Historia występów piłkarzy Zagłębia Lubin w europejskich pucharach jest ciekawa. W sumie na arenie międzynarodowej "Miedziowi" zaliczyli 33 mecze, na które składały się występy w: Pucharach Intertoto i UEFA oraz eliminacjach do Ligi Mistrzów. Dziewięć z tych spotkań lubinianie wygrali, 10 zremisowali, a 14 zakończyło się ich porażkami.

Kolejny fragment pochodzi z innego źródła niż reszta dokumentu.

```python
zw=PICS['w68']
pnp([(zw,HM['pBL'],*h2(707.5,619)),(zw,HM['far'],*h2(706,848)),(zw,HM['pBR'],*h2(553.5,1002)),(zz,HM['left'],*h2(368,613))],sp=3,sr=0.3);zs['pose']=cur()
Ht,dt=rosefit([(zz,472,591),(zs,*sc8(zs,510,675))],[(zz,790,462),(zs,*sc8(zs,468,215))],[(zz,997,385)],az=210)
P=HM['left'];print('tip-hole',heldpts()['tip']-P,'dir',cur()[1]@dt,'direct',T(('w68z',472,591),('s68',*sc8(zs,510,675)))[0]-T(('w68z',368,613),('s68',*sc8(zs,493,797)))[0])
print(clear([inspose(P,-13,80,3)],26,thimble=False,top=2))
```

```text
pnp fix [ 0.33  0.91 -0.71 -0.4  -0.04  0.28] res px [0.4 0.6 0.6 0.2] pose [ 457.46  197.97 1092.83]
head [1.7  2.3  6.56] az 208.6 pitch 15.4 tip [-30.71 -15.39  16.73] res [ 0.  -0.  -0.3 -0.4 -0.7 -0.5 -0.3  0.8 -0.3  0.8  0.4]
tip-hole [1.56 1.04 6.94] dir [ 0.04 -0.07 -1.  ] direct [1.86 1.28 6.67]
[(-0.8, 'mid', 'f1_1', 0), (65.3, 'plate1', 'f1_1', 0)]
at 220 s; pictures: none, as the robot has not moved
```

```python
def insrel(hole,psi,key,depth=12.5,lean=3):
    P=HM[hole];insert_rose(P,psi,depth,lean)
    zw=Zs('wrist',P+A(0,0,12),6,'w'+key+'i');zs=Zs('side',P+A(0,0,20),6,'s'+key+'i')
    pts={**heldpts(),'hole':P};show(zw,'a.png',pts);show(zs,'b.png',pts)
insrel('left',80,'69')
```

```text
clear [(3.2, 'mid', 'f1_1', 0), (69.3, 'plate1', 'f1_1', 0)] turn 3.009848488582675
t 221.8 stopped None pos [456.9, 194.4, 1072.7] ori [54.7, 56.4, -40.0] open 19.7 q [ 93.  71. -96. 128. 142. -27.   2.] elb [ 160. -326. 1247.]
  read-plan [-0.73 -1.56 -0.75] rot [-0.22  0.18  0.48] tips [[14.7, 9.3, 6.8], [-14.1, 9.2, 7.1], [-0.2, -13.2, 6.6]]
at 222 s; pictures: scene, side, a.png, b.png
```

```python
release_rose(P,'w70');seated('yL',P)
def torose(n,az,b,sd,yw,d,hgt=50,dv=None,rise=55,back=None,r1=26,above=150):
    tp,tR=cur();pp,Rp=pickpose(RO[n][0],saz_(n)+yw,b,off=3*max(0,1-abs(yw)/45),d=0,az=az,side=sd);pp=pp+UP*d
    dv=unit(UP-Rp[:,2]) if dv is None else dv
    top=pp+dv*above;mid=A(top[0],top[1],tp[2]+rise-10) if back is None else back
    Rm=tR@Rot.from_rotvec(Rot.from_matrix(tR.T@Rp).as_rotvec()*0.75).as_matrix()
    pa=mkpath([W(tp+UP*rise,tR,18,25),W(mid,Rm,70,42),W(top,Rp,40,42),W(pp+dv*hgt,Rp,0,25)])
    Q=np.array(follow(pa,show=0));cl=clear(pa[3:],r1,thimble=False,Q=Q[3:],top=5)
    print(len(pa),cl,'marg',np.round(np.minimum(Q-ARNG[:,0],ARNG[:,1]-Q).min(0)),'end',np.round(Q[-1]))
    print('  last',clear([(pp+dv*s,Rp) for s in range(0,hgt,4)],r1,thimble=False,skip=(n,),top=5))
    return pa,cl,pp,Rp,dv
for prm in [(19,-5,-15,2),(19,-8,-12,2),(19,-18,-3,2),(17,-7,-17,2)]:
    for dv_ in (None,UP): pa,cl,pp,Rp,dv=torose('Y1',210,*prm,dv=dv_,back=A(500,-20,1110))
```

Podopieczni Piotra Stokowca w rewanżu ze Slavią stoją przed historyczną szansą. Jeszcze nigdy wcześniej Zagłębiu nie udało się odrobić strat i odwrócić losów rywalizacji, jeśli w pierwszym meczu poniosło porażkę. Tak było chociażby w sezonie 1990/1991, kiedy Zagłębie odpadło w I rundzie Pucharu UEFA, przegrywając dwukrotnie po 0:1 z FC Bologną, czy odpadając na tym samym etapie z AC Milanem w sezonie 1995/1996 (0:4, 1:4). Tak też zdarzyło się w sezonie 2007/2008 - wtedy Zagłębie przegrało w eliminacjach do Ligi Mistrzów ze Steauą Bukareszt (0:1, 1:2).
Teraz jednak rywal nie jest zbyt silny. W składzie Slavii brakuje tak wielkich nazwisk jak Antonio Cabrini, Massimo Bonini (którzy wtedy grali w Bologni), Roberto Baggio, Alessandro Costacurta, Paolo Maldini, Marcel Desailly, Zvonimir Boban czy George Weah (z AC Milan).
W pierwszym meczu rozegranym w Bułgarii Zagłębie miało wielkiego pecha. Brązowi medaliści poprzedniego sezonu byli zespołem lepszym - zwłaszcza w pierwszej połowie - ale Slavii wystarczyła jedna akcja, by zdobyć bramkę i wygrać pierwszy mecz.
- Jest pewien niedosyt - podkreślał napastnik "Miedziowych" Krzysztof Piątek. - Mieliśmy dużą przewagę w pierwszej połowie i stworzyliśmy sobie dobre sytuacje do strzelenia goli. Przede wszystkim ja miałem, ale zabrakło szczęścia. W drugiej połowie Slavia się mocno cofnęła, a w pierwszej na boisku było więcej miejsca - analizował po meczu w Sofii.
W obozie Zagłębia po pierwszym spotkaniu - co oczywiste - panuje ogromny niedosyt, ale piłkarze są przekonani co do własnej wartości i do rewanżu podchodzą z optymizmem.
- Jeśli wykorzystalibyśmy swoje sytuacje, to rozmawialibyśmy teraz w innych humorach - zaznaczał obrońca Zagłębia Aleksandar Todorovski. - Nadrobimy to w meczu w Lubinie. Mamy lepszy zespół, lepiej gramy w piłkę i strzelimy gola, więc awans jest sprawą otwartą - przekonuje Macedończyk.
W rewanżu Zagłębie musi odrobić jednobramkową stratę z pierwszego spotkania, a to oznacza, że by awansować do II rundy eliminacji Ligi Europy, muszą zwyciężyć różnicą przynajmniej dwóch goli. Każdy inny wynik premiuje Slavię.
Początek meczu w Lubinie w czwartek o godz. 18. Transmisja na żywo na stronie sport.tvp.pl.